If the idea of placing your safety in the hands of a robot sounds a little bit too HAL9000 for you, fret not as the BluBrake isn’t actually an automated ABS system — unlike the one designed for e-bikes that we reported on earlier in the year, this is just a haptic feedback system that is designed to warn riders, through vibrations in their brake levers, that their wheel may be about lock up.

Because you suck:

And before anyone succumbs to the temptation to make jokes about rich bankers buying flashy Pinarellos and not knowing how to use their brakes, let's withhold judgement until we’ve had a chance to try out the potentially nifty system.

Let's not and say we did.

It's becoming increasingly clear to me that at this point in human history we're working backwards.  Disc brakes are too powerful for a 16lb bike, so you need them to warn you not to lock up your wheel because you no longer have the nuanced feedback you'd have gotten from a rim brake.  Similarly, our cities are a shitshow since we stopped riding trains and started driving cars, so we're designing self-driving cars in an effort to return to the safety and efficiency of trains.  And what about those self-driving cars, anyway?  Sounds like they still need some work:

In the ride I took through the streets of SoMa on Monday, the autonomous vehicle in “self-driving” mode as well as the one in front of it took an unsafe right-hook-style turn through a bike lane. Twice. This kind of turn is one featured in a 2013 blog post that is known to be one of the primary causes of collisions between cars and people who bike resulting in serious injury or fatality.
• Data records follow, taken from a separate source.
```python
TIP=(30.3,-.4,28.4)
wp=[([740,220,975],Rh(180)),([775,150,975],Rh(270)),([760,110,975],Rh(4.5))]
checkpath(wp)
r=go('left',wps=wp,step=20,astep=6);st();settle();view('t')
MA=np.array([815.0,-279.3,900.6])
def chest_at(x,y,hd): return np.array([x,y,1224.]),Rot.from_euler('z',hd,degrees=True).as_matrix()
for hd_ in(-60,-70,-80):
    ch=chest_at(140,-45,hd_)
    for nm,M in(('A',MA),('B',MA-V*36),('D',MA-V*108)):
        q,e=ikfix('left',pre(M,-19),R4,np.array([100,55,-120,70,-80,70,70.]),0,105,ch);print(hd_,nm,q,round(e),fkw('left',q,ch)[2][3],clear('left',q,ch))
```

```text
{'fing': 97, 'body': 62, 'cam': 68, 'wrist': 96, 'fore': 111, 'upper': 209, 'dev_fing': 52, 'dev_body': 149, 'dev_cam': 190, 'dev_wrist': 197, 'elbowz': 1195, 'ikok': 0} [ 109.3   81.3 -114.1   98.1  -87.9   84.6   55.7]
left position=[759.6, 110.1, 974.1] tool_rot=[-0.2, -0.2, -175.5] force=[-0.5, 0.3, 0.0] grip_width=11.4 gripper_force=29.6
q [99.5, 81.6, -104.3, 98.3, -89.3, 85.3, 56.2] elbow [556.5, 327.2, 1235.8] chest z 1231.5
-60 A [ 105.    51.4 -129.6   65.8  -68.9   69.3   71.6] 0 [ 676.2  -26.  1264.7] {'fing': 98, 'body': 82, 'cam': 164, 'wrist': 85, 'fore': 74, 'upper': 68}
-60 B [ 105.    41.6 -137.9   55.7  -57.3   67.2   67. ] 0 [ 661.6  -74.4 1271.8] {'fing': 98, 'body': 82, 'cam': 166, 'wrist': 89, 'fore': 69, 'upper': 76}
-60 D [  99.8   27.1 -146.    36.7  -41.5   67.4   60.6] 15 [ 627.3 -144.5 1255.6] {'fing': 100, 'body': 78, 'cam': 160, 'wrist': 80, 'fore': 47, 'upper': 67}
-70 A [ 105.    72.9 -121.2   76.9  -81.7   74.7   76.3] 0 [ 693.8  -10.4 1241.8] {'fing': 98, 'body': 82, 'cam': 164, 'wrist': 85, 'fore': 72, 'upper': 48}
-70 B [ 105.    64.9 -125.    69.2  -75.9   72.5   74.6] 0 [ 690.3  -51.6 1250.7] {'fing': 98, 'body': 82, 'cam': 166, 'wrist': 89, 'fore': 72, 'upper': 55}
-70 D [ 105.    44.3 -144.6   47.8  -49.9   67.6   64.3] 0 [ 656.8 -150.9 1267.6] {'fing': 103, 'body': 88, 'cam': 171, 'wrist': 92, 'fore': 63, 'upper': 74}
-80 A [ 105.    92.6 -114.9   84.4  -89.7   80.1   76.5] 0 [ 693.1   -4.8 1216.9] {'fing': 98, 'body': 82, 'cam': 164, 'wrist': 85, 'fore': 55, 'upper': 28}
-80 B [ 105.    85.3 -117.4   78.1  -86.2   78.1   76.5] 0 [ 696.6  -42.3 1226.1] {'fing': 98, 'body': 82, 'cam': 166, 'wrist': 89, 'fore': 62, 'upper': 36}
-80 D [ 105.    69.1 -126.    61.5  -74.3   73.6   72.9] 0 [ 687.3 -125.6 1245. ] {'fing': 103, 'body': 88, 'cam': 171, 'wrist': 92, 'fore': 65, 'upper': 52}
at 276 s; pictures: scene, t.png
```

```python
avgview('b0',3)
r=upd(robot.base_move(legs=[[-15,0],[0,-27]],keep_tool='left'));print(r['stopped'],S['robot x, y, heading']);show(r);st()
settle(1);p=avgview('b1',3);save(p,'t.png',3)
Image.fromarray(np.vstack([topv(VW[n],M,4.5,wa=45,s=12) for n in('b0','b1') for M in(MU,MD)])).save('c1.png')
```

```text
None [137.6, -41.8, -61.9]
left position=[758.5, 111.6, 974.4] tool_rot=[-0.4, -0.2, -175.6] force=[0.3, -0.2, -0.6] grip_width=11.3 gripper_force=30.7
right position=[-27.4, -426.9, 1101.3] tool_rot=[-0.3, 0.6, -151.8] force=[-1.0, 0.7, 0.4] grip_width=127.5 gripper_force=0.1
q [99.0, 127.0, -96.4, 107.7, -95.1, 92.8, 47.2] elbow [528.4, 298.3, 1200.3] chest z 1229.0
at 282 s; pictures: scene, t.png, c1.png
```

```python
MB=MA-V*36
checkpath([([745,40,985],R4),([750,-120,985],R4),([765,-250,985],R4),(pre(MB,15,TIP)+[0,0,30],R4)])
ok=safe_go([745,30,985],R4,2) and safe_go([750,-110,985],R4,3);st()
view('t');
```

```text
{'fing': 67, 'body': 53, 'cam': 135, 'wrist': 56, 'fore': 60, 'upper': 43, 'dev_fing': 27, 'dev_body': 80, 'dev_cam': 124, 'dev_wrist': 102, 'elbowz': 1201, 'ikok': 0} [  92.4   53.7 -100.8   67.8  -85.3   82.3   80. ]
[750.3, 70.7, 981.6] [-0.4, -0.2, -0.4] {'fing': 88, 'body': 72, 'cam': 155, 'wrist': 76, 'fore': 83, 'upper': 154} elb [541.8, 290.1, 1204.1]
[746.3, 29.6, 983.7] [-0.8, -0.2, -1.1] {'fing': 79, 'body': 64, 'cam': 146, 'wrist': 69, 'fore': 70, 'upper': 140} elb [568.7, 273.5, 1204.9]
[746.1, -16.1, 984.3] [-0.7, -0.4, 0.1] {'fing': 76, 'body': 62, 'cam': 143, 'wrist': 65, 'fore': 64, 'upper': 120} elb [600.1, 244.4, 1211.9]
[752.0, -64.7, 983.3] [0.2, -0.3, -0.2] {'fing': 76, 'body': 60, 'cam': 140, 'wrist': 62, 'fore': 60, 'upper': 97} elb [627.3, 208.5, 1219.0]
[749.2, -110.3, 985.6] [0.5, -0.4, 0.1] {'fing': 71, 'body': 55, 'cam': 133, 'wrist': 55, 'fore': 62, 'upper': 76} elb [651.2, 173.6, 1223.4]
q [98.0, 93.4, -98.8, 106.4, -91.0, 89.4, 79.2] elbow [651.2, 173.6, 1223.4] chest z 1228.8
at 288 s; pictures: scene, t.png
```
It’s also an unsafe practice that we address in all of the safety curriculum we offer to professional drivers, including the videos we consulted on for Uber as recently as this fall.

Oh, don't worry, they'll work it out.  Tech and auto companies always have our best interests at heart.

Lastly, here are "bicycle racing athletes:"



There are few things more exciting that bicycle racing athletes competing on a multi-terrain course.